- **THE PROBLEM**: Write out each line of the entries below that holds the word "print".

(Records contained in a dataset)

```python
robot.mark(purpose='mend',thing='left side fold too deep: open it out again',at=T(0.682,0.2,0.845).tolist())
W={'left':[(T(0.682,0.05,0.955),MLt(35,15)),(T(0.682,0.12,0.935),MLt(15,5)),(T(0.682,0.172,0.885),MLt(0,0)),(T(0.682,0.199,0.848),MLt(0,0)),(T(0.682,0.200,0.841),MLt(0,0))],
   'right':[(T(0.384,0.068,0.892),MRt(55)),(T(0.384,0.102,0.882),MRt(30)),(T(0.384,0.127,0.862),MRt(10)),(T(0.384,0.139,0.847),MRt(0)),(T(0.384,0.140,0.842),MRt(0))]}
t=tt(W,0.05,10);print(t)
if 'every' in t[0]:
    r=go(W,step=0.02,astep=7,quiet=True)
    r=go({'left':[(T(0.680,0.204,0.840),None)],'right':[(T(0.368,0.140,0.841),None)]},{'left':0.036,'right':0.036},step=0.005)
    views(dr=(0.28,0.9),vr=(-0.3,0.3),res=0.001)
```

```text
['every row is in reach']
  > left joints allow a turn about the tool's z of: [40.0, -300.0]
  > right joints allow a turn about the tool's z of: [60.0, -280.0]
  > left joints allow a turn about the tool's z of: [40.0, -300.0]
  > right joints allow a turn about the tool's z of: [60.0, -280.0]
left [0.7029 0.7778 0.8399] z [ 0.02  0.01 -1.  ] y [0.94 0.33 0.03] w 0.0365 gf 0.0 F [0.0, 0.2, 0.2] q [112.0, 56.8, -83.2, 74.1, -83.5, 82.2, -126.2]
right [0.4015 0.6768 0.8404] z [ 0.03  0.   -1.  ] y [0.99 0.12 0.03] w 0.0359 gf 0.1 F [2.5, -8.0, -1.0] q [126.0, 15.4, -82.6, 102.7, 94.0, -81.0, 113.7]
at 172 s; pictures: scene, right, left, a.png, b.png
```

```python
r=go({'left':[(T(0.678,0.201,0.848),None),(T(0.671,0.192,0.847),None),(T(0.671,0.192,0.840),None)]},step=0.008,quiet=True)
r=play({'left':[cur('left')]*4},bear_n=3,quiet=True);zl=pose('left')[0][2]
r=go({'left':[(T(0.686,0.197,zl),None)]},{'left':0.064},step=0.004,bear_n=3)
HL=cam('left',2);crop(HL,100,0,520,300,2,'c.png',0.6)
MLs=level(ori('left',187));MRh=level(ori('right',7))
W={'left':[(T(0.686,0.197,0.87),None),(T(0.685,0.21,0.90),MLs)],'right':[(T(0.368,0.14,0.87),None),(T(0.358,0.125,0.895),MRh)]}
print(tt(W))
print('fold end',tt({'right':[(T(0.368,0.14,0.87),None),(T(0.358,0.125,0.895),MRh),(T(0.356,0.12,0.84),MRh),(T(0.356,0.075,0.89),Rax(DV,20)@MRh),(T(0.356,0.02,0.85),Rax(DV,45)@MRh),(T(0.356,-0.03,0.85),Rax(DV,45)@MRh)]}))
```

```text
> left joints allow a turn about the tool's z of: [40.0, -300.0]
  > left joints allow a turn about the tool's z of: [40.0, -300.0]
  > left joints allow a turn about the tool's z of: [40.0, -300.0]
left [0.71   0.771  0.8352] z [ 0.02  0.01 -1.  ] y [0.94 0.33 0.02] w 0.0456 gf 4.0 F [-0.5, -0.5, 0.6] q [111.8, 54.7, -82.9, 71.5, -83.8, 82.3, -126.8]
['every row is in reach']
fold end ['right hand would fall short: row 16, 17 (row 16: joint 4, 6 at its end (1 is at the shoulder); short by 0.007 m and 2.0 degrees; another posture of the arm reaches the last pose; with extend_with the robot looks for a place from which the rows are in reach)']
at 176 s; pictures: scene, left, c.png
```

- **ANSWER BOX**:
t=tt(W,0.05,10);print(t)
print(tt(W))
print('fold end',tt({'right':[(T(0.368,0.14,0.87),None),(T(0.358,0.125,0.895),MRh),(T(0.356,0.12,0.84),MRh),(T(0.356,0.075,0.89),Rax(DV,20)@MRh),(T(0.356,0.02,0.85),Rax(DV,45)@MRh),(T(0.356,-0.03,0.85),Rax(DV,45)@MRh)]}))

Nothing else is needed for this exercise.